Exhibit celebrates beauty of wetlands

Irene Grote wasn’t here in the mid-1980s when the South Lawrence Trafficway boiled into an issue that, 20 years later, still splits the community.

She was born and raised in Germany and called the French-speaking region of Switzerland home for many years before moving to Lawrence in 1989.

She’ll be the first to tell you she doesn’t have a head for politics, but she has a passion for art.

So when Grote, an art collector and research scientist, finally discovered the Baker Wetlands in the photographs of local artist Casey Hudson — only to find out that a proposed highway could soon disturb the placid beauty of the ecosystem — she felt she had to do something.
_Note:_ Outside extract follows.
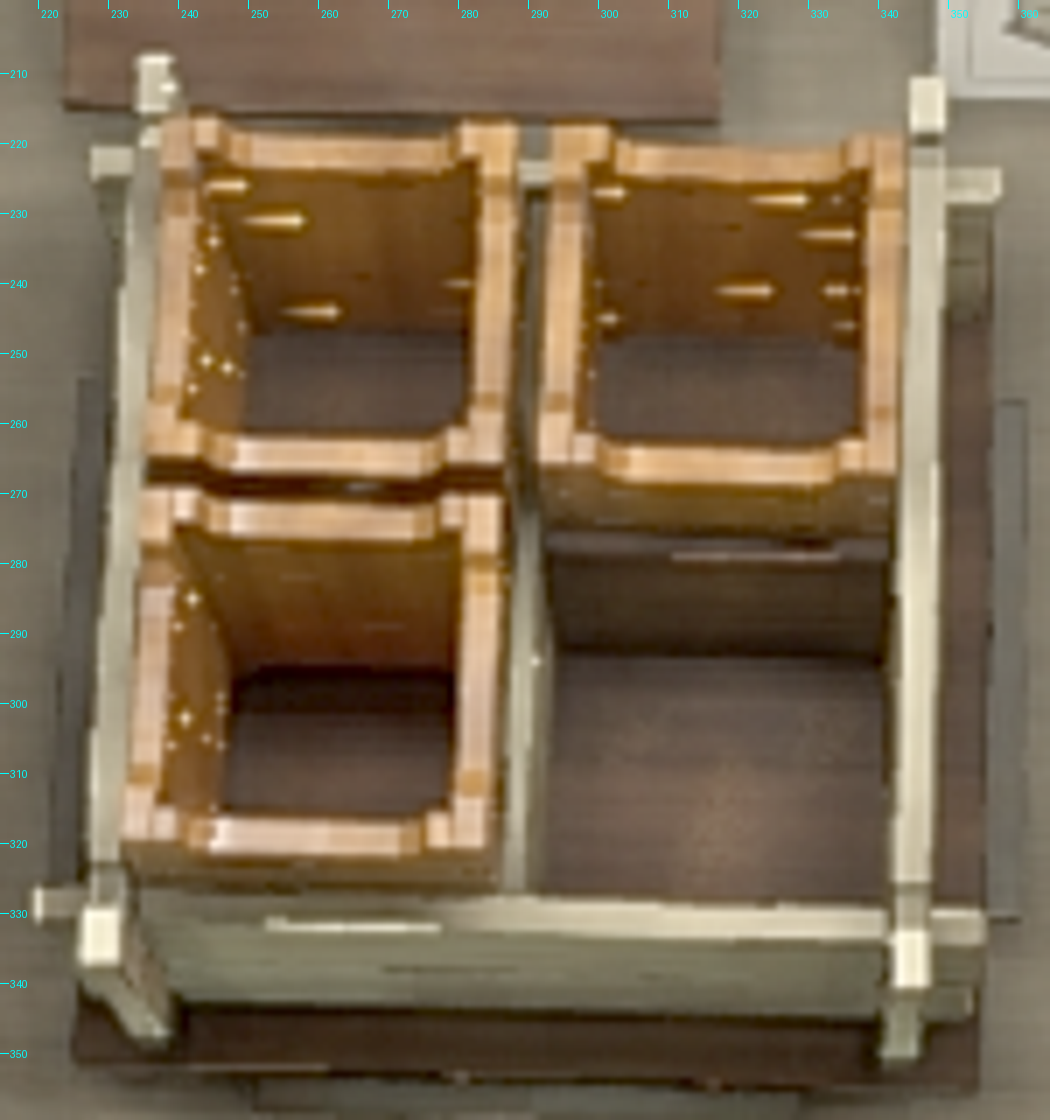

A display of wetlands-inspired artwork opening this evening at the Lawrence Public Library was her humble answer.

“The wetlands to me are just an amazing place of meditation, contemplation and peace,” she said. “I’m not good at politics, but I love art and maybe that’s a way to honor the wetlands.”

Nearly 30 artists — from Lawrence, other parts of the country and the world — have contributed writings, music and two- and three-dimensional artwork for the exhibit, which will be on display through May 31. Sixty percent of the proceeds from sales will go to the Save the Wetlands organization.

‘Wild mercy in our hands’

Irene Grote, a Lawrence scientist and art enthusiast, has organized an exhibit in honor of the Baker Wetlands. The show opens today at the Lawrence Public Library, 707 Vt.

The artists range from a group of concerned students at Kennedy School to well-known regional artists like Lisa Grossman, who already has made efforts in her artwork to preserve the wetlands.

Twenty-five percent of the proceeds from the sale of a poster she created are going toward the preservation effort. The poster shows one of her paintings, a twilight panorama of the wetlands, with a quote from naturalist author Terry Tempest Williams across the bottom:

“The eyes of the future are looking back at us and praying for us to see beyond our own time. They are kneeling with hands clasped that we might act with restraint, that we might leave room for the life that is destined to come. To protect what is wild is to protect what is gentle. Perhaps the wildness we fear is the pause between our own heartbeats, the silent space that says we live only by grace. Wilderness lives by this same grace. Wild mercy is in our hands.”

Poster sales have generated about $700 so far, Grossman said.

Composer and classical guitarist Dusan Bogdanovic, who plays with the classical guitar trio De Falla in San Francisco, wrote and recorded six American Indian studies that Grote will play at the opening reception. And world-renowned artist Catherine Bolle of Switzerland has sent work for the show as well.

Ongoing efforts

Grote hopes the artwork increases community awareness about the wetlands and encourages more people to visit them. She doesn’t expect to generate a fortune, but any amount helps, she said.

What: An exhibit of art inspired by the Baker WetlandsWhen: Today through May 31, with an opening reception from 7 p.m. to 9 p.m. todayWhere: Lawrence Public Library, 707 Vt.Details: 60 percent of proceeds from art sales will support the wetlands.

Community groups like the Wetlands Preservation Organization and Save the Wetlands are waiting anxiously for a decision from the U.S. Army Corps of Engineers, which will accept or reject a proposal to complete the eastern leg of the trafficway on a 32nd Street alignment through the wetlands. If the route is approved, opponents likely will counter with litigation, said Bruce Plenk, an attorney for the Wetlands Preservation Organization.

This is the second art show in recent months to benefit the wetlands. In February, Fields Gallery donated about $350 to the cause after a sale of its artists’ work. Among the pieces were photographs of the wetlands by local artist Wally Emerson.

“It’s definitely showing there’s sort of continued support among the arts community for preserving spaces like the Haskell-Baker Wetlands, both intrinsically and because it’s a great place to produce art,” Plenk said. “None of those pictures would have been half as attractive if there had been semis in the background and guard rails.”